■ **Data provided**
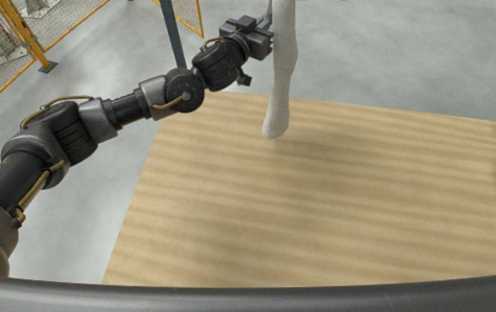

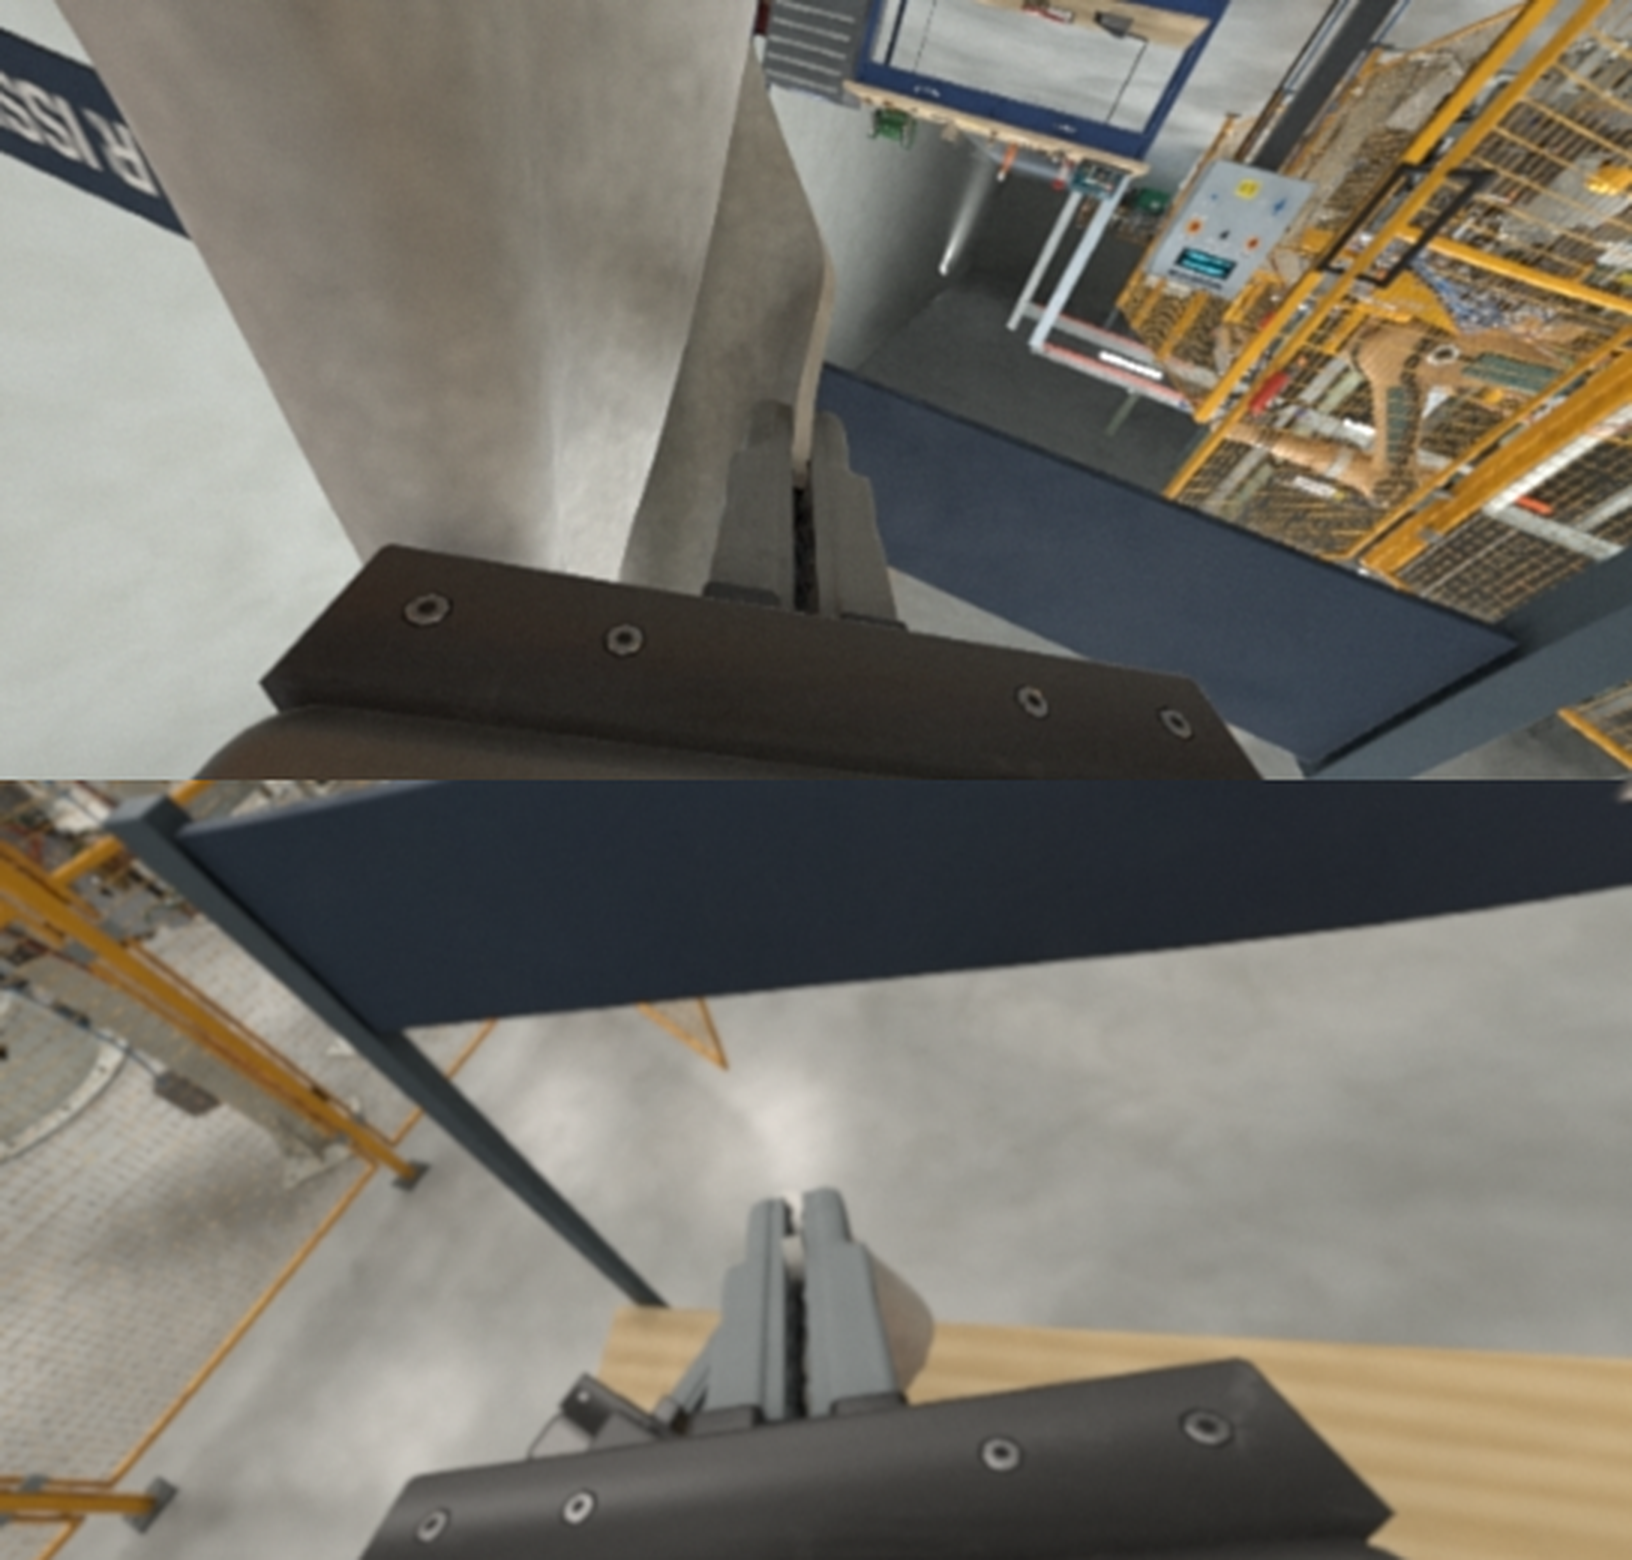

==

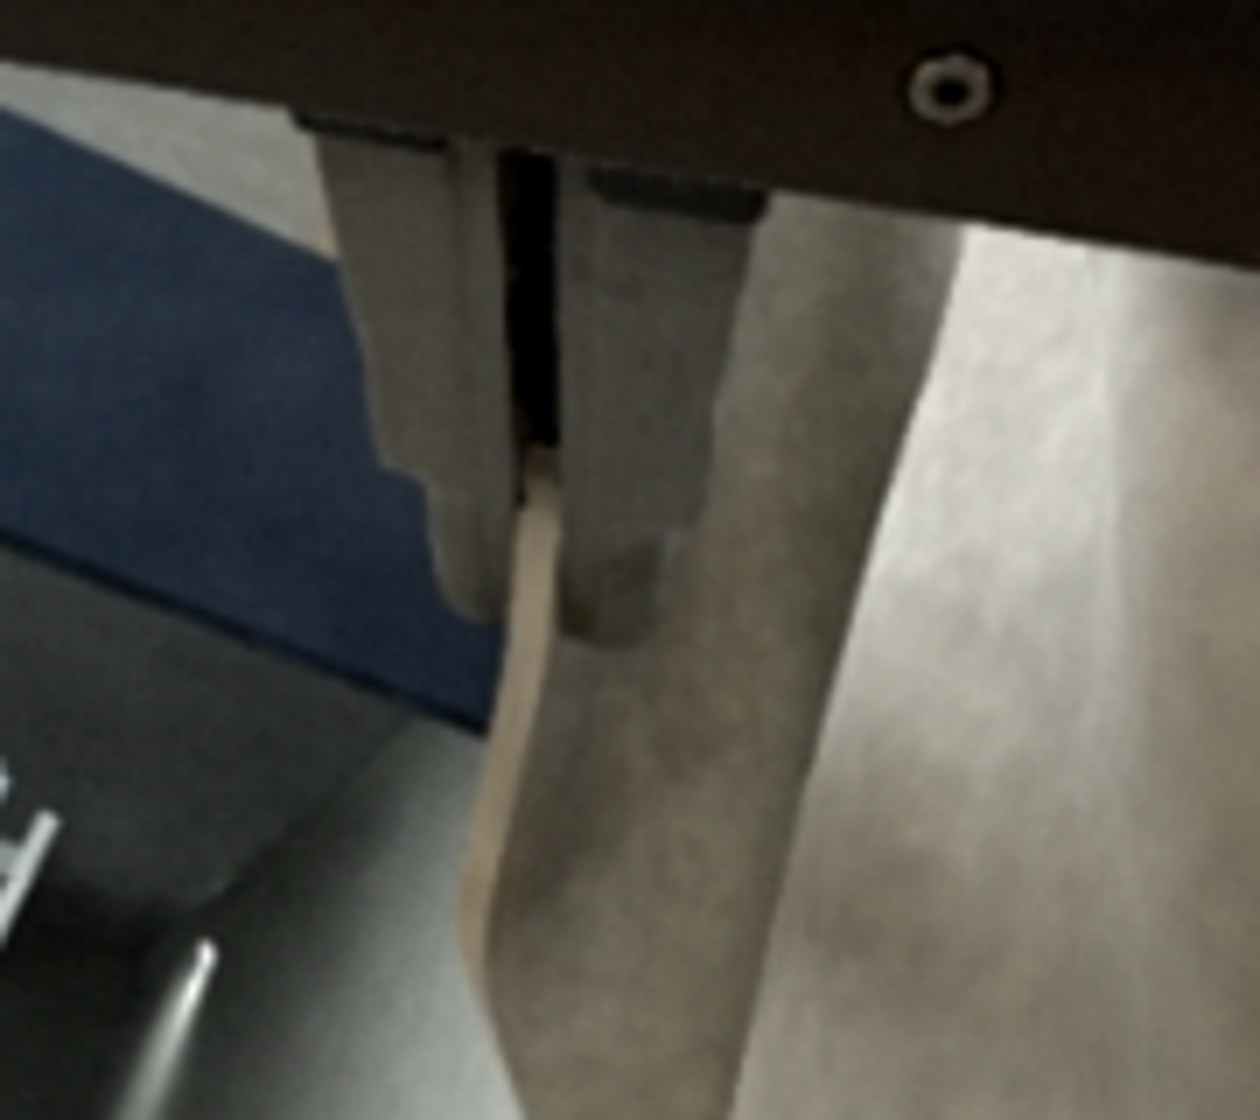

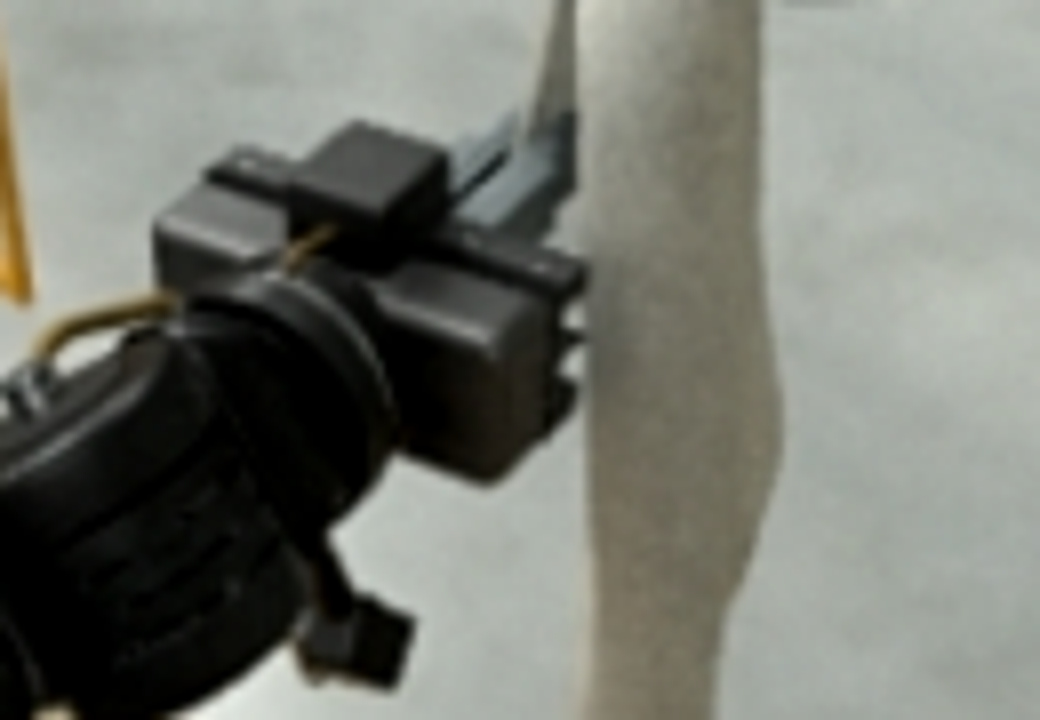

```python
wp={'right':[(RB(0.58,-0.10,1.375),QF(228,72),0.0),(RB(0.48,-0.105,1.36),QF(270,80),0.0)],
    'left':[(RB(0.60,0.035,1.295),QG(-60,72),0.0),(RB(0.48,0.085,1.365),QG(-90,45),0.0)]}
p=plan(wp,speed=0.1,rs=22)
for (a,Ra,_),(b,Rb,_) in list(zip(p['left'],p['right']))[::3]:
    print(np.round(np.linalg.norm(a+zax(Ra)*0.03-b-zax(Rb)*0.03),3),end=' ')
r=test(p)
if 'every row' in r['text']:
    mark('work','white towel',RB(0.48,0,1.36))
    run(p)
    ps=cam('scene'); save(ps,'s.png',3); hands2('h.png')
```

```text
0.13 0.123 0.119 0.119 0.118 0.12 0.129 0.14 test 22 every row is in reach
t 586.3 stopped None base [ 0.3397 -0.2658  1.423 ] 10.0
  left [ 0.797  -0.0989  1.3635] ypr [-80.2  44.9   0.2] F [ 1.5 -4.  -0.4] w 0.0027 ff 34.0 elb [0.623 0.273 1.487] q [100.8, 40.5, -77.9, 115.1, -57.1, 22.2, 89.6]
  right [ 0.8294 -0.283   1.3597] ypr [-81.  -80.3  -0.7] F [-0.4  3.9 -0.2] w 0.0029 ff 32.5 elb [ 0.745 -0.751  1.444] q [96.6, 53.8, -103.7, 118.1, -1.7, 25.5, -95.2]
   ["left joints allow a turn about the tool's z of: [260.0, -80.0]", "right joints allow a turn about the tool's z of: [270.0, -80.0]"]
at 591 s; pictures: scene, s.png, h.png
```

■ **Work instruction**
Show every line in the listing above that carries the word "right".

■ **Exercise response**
wp={'right':[(RB(0.58,-0.10,1.375),QF(228,72),0.0),(RB(0.48,-0.105,1.36),QF(270,80),0.0)],
for (a,Ra,_),(b,Rb,_) in list(zip(p['left'],p['right']))[::3]:
  right [ 0.8294 -0.283   1.3597] ypr [-81.  -80.3  -0.7] F [-0.4  3.9 -0.2] w 0.0029 ff 32.5 elb [ 0.745 -0.751  1.444] q [96.6, 53.8, -103.7, 118.1, -1.7, 25.5, -95.2]
   ["left joints allow a turn about the tool's z of: [260.0, -80.0]", "right joints allow a turn about the tool's z of: [270.0, -80.0]"]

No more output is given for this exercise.